С тёмных небес хлопьями сходил снег, медленный, тихий и удивительно белый. Он ложился не только на дома и деревья, умиротворяя вечерний город, но и падал ко мне в душу, словно награда и как всепрощенье. И из прошлого, с нежданной щедростью снеготочивого неба, вдруг восставал мой придуманный белоснежный город, который в четвёртом классе я собирал из картона и белой бумаги для школьного праздника. Тогда я наивно полагал, что в этом рукотворном мире невозможна никакая пагуба, способная омрачить или нарушить его первозданную белоснежную чистоту. И учителя, и вожатые торжественно уверяли меня и всех в реальности воплощения такого мира повсеместно, причём совсем скоро, в нашем недалёком будущем.
Впоследствии, я почти позабыл о сладкоречивых обещаниях лукавых педагогов и погрузился в подлинное бытиё, с его многоцветностью и боязнью белого.
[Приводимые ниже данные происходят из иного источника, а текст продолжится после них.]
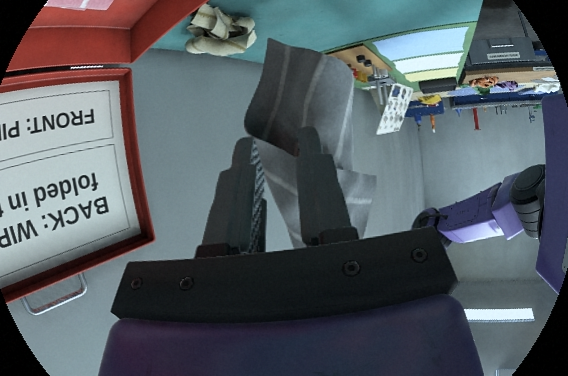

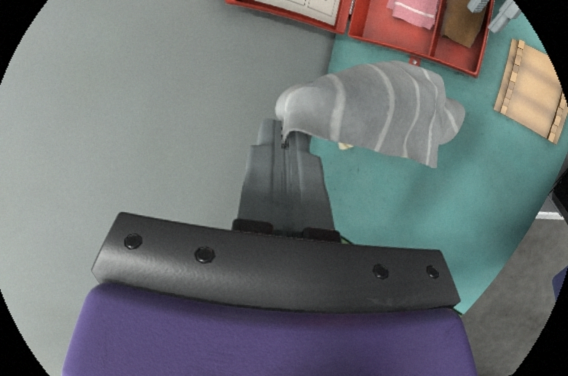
Но душа всё равно алкала его – белого, чистого, незамутнённого ничем. И мне думалось: неужели не найдётся в природе спасительного островка для всего того, о чём прежде мечталось и во что верилось? Неужели нигде не обнаружится такой заповедный уголок земли?
Однако снежная феерия подсказывала, что найдётся, и не так уж были неправы мои тороватые учителя. Такой мир доподлинно существует, и он объявляется тогда, когда на землю нисходит этот медленный, тихий и всепрощающий снег.
«Ужели не знаете, что дружба с миром есть вражда против Бога?» – сказано в Соборном Послании святого апостола Иакова. И верно – не знаем, раз «брат Господень» вызвался нас вразумлять. Хотя неясно, как всё-таки нам быть, как не дружить с миром, когда он, то есть мир: «Сыплет орехи, деньги считает, шубой шумит, всем наделяет, всё обещает, только сердит».
Тут всякий, не только я, сможет потеряться и запутаться, несмотря на все бесчисленные толкования святых отцов словам Иакова.
А вот Пушкин и наставление апостола услышал, и мир окончательно не оставил для подвигов во имя веры и будущего воздаяния в горних пространствах манимого бытия.
«И забываю мир – и в дивной тишине я сладко усыплён моим воображеньем», – пишет наш русский гений. Да и Фёдор Тютчев тоже об этом: «Лишь жить в себе самом умей – есть целый мир в душе твоей таинственно-волшебных дум…»
Впрочем, разве только Пушкин и Тютчев умели погружаться вглубь себя, не оставляя усилий распространяться вовне? Ещё сам Вергилий, даже до Божьего воплощения, пестовал в «Энеиде» мысли бегства от мира, будучи фигурой, гармонично в этот самый мир вписанной. А дальше – больше, с эпохи Античности вплоть до нашего времени, такая мировоззренческая антиномия только крепла и совершенствовалась, обретая новые смыслы и более безупречные формы. Сколько же здесь можно было бы упомянуть имён и судеб, сопричастных к дихотомии двух миров: внутреннего и внешнего.
Не будь одного, не случилось бы и другого. Поведенческую дилемму разумного бытия никак не разрешить без продуманного подхода к двум глаголам несовершенного вида – словам «быть» и «жить», качественно разделённым. Стараться «жить» в измерениях своей души, в «элизиуме светлом и прекрасном», и «быть» в обществе – социальном мире, не соблазняясь его посулам и этим миром не пренебрегая. Пусть внутренний мир остаётся вместилищем нашей личностной ипостаси, а внешний будет предназначен для всего безличного, в котором, правда, необходимо устроиться так, чтобы иметь возможность и время иногда о нём забывать.